It is currently early morning, Sunday, January 11, 2026.
Yesterday, I had lunch with Hobo. It had been a long time since we last met, and we talked a lot over the meal. He was very concerned about our recent situation and work. We exchanged many thoughts.
I envy that he, working in a foreign company, can use LLMs like GPT and Claude Opus without limits for work assistance and efficiency improvement. In contrast, in our domestic work environment, there are still many restrictions and inconveniences in using these tools.

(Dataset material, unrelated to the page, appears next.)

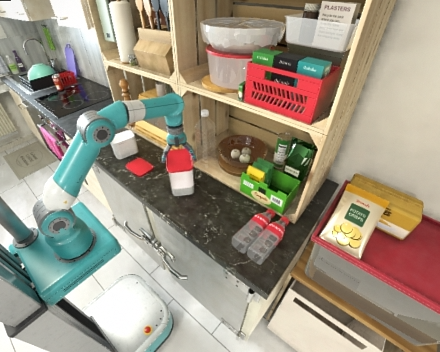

Our consensus is that, in current coding work, code written by LLMs cannot go directly into the production environment—it is very, very unreliable.
Observability
I asked him, if we limit it to a single module and it passes strict unit tests and benchmark tests, can it be used? He added that excellent observability is also needed, as long-term service stability must be considered. Furthermore, the cost of splitting a large system into many such well-defined small modules is inherently very high.
This is indeed a point I had previously overlooked. In this article, I mentioned that after passing interface style tests, unit tests, and benchmark tests, humans can trust LLM-generated code. I once constructed a benchmark test where, considering CPU and memory usage, ordinary benchmark tests alone could not detect performance issues in LLM-generated code. You must apply stress tests in advance to uncover problems. Stress tests also cannot truly simulate the various complex scenarios in a production environment, so ultimately, excellent observability is required to use LLM-generated code in production.
But how should observability be designed and tested?
Observability itself is a tool for testing whether actual conditions meet expectations, but it operates in the production environment rather than the testing environment.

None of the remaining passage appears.